Getting closer… Castle Windsor 3 RC 1

Few weeks later than orig­i­nally expected but here it is – Cas­tle Wind­sor 3.0 (along with its facil­i­ties and Castle.Core) achieved release can­di­date status.

There is one major new fea­ture in this release: reg­is­tra­tion API gained abil­ity to spec­ify prop­er­ties to ignore/require. There are some sce­nar­ios where that’s use­ful, for exam­ple where inte­grat­ing with some 3rd party frame­work that forces you to inherit from a base class which exposes its depen­den­cies as prop­er­ties. Cre­at­ing pass-through con­struc­tors for each inher­ited class can be mun­dane. In those cases you can sim­ply mark those base class prop­er­ties as required, in which case Wind­sor will not allow them to be resolved unless all base prop­erty depen­den­cies are sat­is­fied.
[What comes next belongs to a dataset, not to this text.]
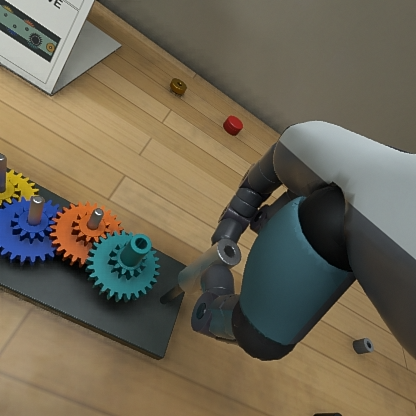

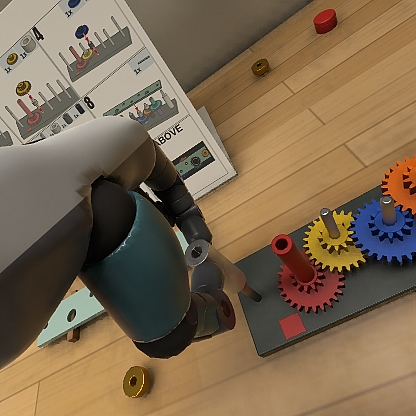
Prop­er­ty­Fil­ter enum sup­ports sev­eral other most com­mon sce­nar­ios, and for advanced cases there’s an over­load that gives you more control.

Container.Register(
    Classes.FromThisAssembly()
        .BasedOn<ICommon>()
        .Configure(c => c.Properties(PropertyFilter.RequireBase)));

To address per­for­mance hit at startup Wind­sor no longer enables per­for­mance coun­ters by default. Now, you have to do it explicitly:

var container = new WindsorContainer();
var diagnostic = LifecycledComponentsReleasePolicy.GetTrackedComponentsDiagnostic(container.Kernel);
var counter = LifecycledComponentsReleasePolicy.GetTrackedComponentsPerformanceCounter(new PerformanceMetricsFactory());
container.Kernel.ReleasePolicy = new LifecycledComponentsReleasePolicy(diagnostic, counter);

Full changelog is included in the pack­ages. Please, if pos­si­ble, take the time to upgrade to this ver­sion and if you find any issues report them so that the final release is rock solid. If no major issues are found, the final release will be pub­lished in two weeks.

The bina­ries are avail­able on Nuget right now, and soon on our web­site.